The Wooden Nickel is a collection of roughly a handful of recent topics that have caught our attention. Here you’ll find current,open-ended thoughts. We wish to use this piece as a way to think out loud in public rather than formal proclamations or projections.
1. Nothing Like Price to Change Sentiment…or Theses
For much of the last ten to fifteen years in the stock market, we have seen the financial press drown us in the idea that one of the main reasons for the concentrated dominance of equity returns in a handful of names (from the FAANG to now the MAG7) is due to their capital light nature. Buffett himself remarked way back in 2017 that many of these companies represented the ideal business because “You really don’t need any money to run these companies.” They possessed unique characteristics that belied economic convention; they could grow their profits with very little incremental investment at exceptional rates of return while warding off competitive threats. Traditional/antiquated methods of financial analysis obfuscated value as the rise of intangibles necessitated an evolution in how to understand value.
Today, with the potential of AI marking a new technological and computing paradigm (allegedly), we find ourselves in a vastly different financial and market environment (Figure 1).
Figure 1: AI’s Capital Intensity

There has been plenty of chatter as to the astronomical amounts being spent by those chasing “artificial” dreams, rightly so. While Figure 1 shows the shifting business model, we must remember these percentages are based on much larger revenue bases than what many of these companies were generating a decade ago. Google, on its own, will spend about $75B in capital expenditures this year, worth about 3 Manhattan Projects adjusted for inflation.

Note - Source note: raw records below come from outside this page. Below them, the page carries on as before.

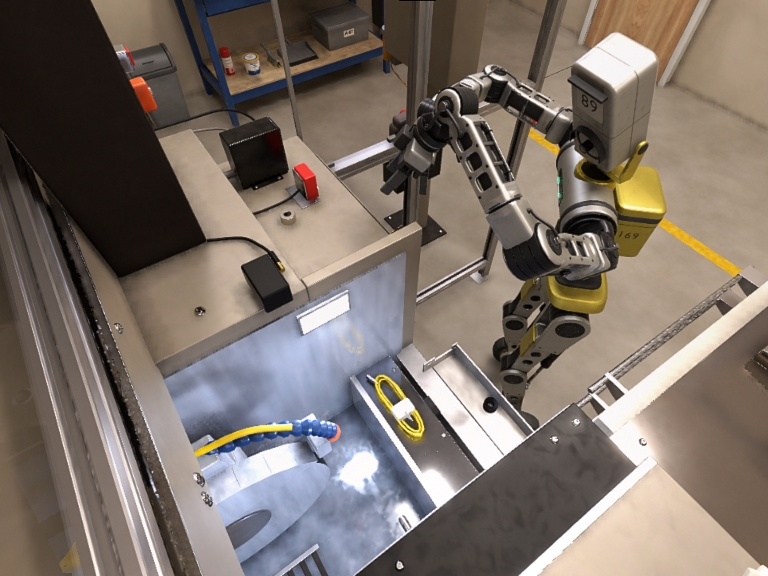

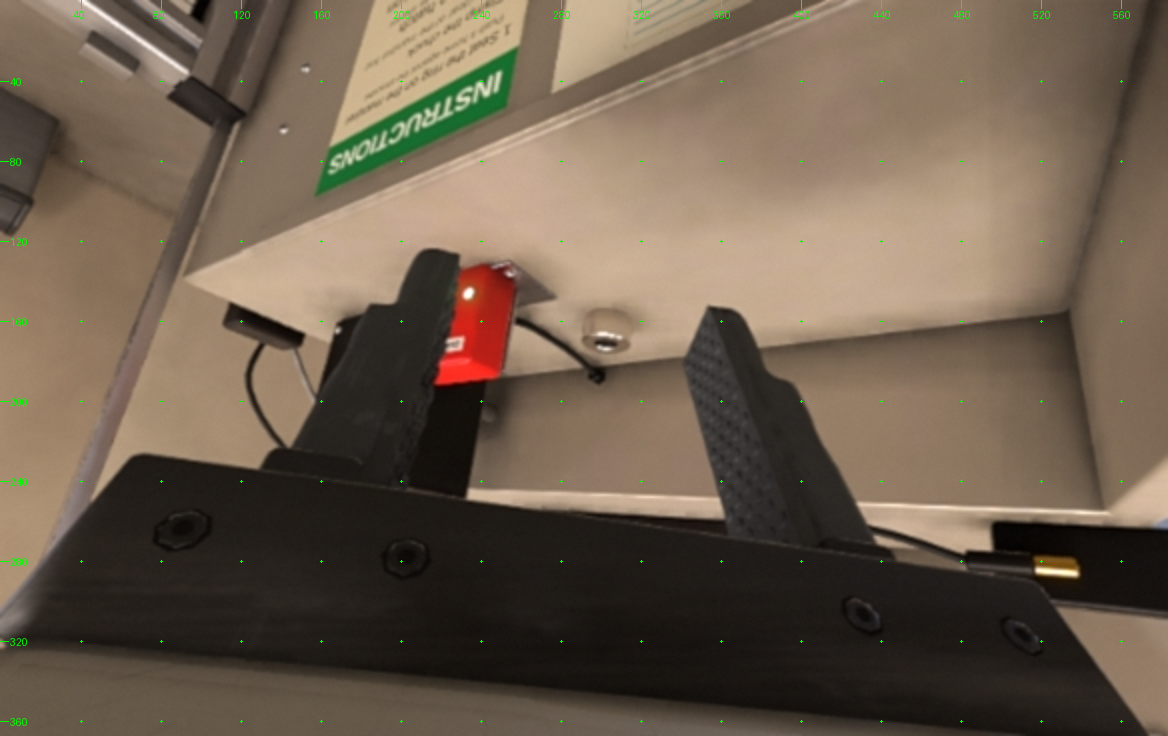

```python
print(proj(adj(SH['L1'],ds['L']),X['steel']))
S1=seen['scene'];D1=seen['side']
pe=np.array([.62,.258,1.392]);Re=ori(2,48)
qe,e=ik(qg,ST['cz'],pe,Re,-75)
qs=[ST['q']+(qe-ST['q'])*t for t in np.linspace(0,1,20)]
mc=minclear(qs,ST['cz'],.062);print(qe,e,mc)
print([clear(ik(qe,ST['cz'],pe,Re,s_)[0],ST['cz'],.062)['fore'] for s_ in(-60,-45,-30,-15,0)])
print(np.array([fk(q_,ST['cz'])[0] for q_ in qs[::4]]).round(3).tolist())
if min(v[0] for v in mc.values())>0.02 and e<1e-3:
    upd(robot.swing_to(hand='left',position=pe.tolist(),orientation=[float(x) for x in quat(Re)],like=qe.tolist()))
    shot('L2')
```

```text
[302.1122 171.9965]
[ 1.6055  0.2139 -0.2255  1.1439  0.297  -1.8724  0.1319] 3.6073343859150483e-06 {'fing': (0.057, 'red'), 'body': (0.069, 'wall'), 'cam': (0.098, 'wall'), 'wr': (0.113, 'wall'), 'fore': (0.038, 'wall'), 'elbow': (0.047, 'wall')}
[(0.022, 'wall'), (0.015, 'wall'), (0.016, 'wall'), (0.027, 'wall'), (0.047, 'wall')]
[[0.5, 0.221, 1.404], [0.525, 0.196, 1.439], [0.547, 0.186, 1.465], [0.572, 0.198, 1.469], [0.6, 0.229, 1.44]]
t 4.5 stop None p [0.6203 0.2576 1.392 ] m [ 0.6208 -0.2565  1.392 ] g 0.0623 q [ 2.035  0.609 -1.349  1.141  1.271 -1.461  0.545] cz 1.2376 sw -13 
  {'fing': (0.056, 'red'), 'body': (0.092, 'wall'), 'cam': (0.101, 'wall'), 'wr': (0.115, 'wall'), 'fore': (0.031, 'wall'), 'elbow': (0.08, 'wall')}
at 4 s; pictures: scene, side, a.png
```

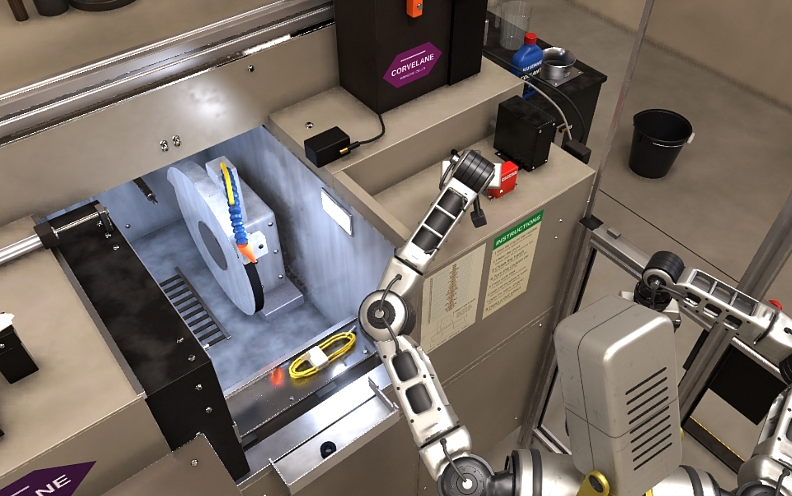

But while most of these names cited above have been some of the most beloved by the markets over the last decade, plus for their (lack of) capital intensity it seems the love continues to pour on them despite the fact that no one can say with a straight face that there is a capital light business model at play. To be sure, both of these business models can work; they are not mutually exclusive. If the incremental returns following these additional expenditures are healthy, then the financials of these respective companies should be ok (equity returns given starting multiples are another matter entirely)
.But all this brings to mind another Buffett quote: “The best business is a royalty on the growth of others, requiring little capital itself.” Not only are investors betting that a new platform shift will accelerate profits for these giant companies going forward, but they’re bucking against the last major platform shift from the dot-com bubble. Back then, it was not the spenders who were the winners of disruption. AT&T, Verizon, and a host of other telecom and cable operators were spending north of 20% of their sales on capital expenditures (and with much more leverage) only to see the royalties accrue to firms that did not even exist yet (Meta, Google, etc.) or were afterthoughts at the time (Apple). The rise of the internet did come indeed but not returns for the spenders of capital (Figure 2).
Figure 2: More Use Doesn’t Mean More Profits, Source: Benedict Evans

2. The Best Doesn’t Always Matter (or Win)
“When should we have known about Nvidia?”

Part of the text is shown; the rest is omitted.